When we have to make important decisions for ourselves that also affect someone we care about, we tend to make the mistake of allowing them an equal or more important voice in our thought process. It’s a little like the old notion of having a devil and an angel on each shoulder, except in this case, you have the other person voicing their needs on one shoulder and you’re sitting cowering down by the elbow, hoping to eventually get a word in edgewise.

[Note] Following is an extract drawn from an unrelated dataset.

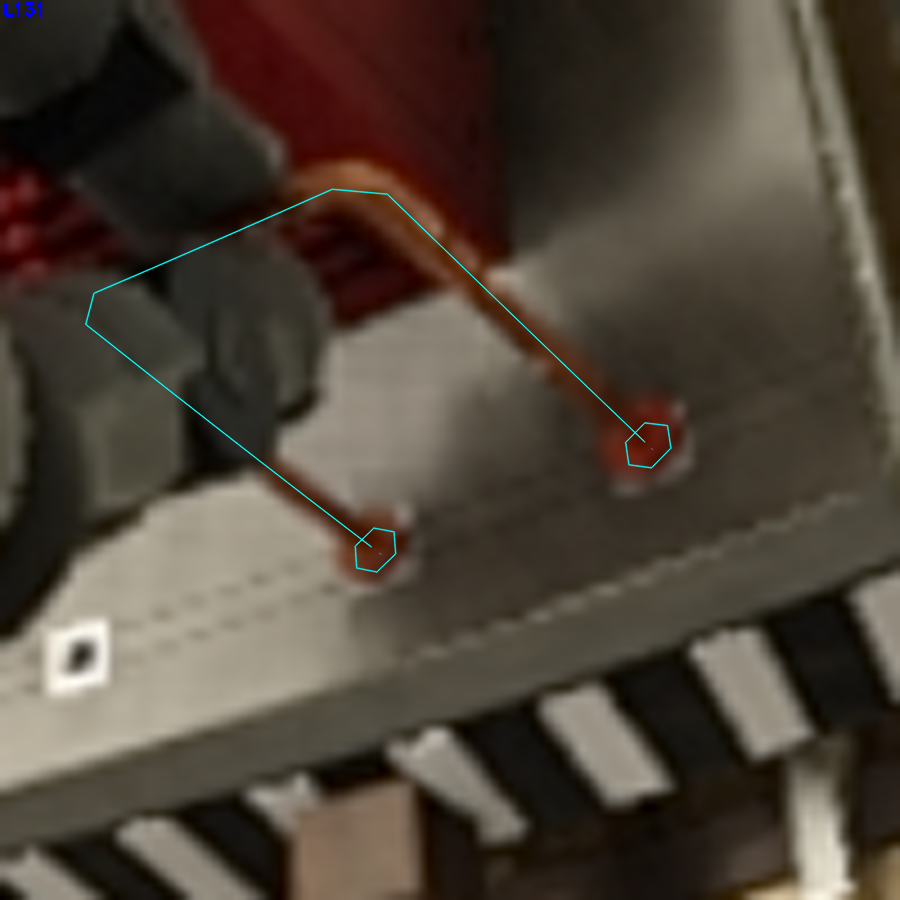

Considering the feelings of someone you’re strongly connected to as if they were your own is a natural habit to get into, but if you want to do the right thing by both of you, it’s a habit that must be broken. It might sound selfish at first, but when you think about it, it’s the smarter approach.

That’s because, if you over-regard someone else’s feelings when making decisions, you may well make the decision they want and then blame them for it. That’s not fair, of course, because it’s your decision to make. It’s not fair to either one of you in the long run.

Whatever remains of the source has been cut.